The involvement of miRNAs in cardiac disease was first suggested by the discovery of distinctive patterns on microRNA expression in the hearts of normal mice and mice that suffered from heart disease. Certain microRNAs were up regulated and down regulated in mice subjected to thoracic aortic banding. These miRNAs were also observed to be deregulated in failing human hearts, suggesting they determined a diagnostic molecular signature for cardiac pathogenesis. This shows that miRNAs are implicated in cardiac function. (Rooij.E.et.al.2006). In 2008, Rooij.E.et.al demonstrated that miR-1, miR-229,miR-133 and miR-150 were found to be downregulated during pathological cardiac remodeling, whereas miR-21, miR-23a,miR-125, miR-195,miR-199 and miR-214 are up regulated with hypertrophy. Heart failure remains a main cause of morbidity and mortaility, it is a progressive disorder initiated by myocardial injury and is characterized by fibrosis, hypertrophy and cardiac dysfunction.
A study by (Thum et.al.2009), further suggests a relationship between the alterations in miRNA expression profiles and cardiac failure. Significant alterations were observed in the levels of miR-21. Further work by this group has shown that in vitro that the introduction of a synthetic miR-21 antagonist increased the percentage of apoptotic fibroblasts, whereas over-expression of miR-21 decreased them.
miRNA and radiotherapy
Radiotherapy and cardiac damage the miRNA connection
Aims of study
In this study an attempt will be made to:
Predict late normal-tissue reactions by genotyping single nucleotide polymorphisms (SNPs) in the ATM gene of 634 breast cancer patients, post radiotherapy. This may help determine if it is possible to predict which individuals are predisposed to radiotherapy complications.
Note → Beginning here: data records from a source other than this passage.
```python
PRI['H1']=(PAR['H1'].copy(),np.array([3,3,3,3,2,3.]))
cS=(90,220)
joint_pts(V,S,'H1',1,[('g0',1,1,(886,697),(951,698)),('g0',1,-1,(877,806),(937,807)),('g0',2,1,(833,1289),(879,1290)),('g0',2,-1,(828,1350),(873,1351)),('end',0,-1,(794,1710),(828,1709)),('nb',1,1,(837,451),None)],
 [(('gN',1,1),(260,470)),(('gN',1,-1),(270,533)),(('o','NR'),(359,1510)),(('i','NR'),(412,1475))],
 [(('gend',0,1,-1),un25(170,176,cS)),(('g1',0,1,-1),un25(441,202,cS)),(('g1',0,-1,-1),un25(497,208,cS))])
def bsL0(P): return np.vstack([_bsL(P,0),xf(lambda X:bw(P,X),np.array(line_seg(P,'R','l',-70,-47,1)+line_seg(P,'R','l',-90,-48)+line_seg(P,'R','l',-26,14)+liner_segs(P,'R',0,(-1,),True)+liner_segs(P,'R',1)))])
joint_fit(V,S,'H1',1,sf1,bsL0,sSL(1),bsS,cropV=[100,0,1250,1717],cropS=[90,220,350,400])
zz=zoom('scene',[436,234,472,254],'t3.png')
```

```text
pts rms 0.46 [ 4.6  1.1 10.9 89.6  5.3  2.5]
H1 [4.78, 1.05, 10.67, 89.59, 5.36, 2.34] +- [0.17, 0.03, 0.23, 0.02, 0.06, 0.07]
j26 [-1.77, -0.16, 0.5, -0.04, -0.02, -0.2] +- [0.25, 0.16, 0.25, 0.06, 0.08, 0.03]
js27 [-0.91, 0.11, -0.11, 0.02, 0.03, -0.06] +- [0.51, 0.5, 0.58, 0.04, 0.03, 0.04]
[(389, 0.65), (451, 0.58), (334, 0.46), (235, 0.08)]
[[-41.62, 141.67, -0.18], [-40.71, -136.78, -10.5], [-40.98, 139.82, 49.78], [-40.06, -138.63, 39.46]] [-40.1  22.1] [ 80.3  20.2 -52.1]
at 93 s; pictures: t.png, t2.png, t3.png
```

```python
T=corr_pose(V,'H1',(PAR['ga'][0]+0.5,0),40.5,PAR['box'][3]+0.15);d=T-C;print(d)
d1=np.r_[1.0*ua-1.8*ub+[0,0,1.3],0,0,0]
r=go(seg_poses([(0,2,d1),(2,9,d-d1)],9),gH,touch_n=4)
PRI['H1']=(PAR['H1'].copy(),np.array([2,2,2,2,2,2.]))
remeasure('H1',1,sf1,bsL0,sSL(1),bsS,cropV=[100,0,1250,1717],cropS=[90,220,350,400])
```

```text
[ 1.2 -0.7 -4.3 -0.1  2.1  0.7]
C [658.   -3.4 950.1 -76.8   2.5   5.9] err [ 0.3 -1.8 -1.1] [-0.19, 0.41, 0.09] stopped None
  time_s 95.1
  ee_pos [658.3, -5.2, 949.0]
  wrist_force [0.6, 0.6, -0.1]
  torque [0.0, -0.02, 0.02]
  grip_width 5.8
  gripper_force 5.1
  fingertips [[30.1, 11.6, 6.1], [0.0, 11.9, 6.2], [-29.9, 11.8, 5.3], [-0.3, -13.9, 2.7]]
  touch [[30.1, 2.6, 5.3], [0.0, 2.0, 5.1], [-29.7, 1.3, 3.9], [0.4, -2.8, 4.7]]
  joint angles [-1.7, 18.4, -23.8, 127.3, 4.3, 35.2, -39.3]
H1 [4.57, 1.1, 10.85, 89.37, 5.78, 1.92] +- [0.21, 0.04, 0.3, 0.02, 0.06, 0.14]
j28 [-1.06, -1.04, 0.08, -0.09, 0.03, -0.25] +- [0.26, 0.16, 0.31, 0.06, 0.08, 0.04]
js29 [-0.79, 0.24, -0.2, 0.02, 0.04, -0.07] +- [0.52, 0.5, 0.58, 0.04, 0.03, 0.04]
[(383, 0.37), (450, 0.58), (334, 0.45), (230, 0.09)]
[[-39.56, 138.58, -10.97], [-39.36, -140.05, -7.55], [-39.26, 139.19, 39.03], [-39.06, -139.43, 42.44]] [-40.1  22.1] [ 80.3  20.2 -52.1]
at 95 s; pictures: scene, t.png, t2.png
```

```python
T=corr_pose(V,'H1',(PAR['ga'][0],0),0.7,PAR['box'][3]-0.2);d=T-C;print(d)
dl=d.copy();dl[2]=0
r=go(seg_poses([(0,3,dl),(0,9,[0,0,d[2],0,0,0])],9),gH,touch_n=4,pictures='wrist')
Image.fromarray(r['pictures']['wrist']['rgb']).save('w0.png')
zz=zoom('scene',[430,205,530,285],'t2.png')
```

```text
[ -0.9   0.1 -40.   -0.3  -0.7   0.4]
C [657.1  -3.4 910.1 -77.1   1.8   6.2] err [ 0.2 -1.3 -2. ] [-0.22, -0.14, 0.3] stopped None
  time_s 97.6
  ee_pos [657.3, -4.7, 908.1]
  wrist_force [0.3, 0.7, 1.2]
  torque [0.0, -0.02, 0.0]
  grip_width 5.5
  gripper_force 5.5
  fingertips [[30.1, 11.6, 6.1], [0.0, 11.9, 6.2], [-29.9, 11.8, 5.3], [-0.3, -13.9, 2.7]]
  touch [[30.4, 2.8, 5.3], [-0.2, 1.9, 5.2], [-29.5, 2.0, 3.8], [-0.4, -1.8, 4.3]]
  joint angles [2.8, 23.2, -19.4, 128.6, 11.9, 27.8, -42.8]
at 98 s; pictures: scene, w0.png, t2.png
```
Look for evidence of cardiac damage in six breast cancer patients undergoing radiotherapy, immediately after treatment, and six weeks post completion of radiotherapy. This will be measured in vivo with cardiac magnetic resonance imaging (MRI) and correlated with surrogate in vitro markers of biological ageing.
To determine whether radiation induced long-term changes in miRNA profiles can provide a mechanistic link between radiotherapy, biological ageing and an increased risk of heart disease.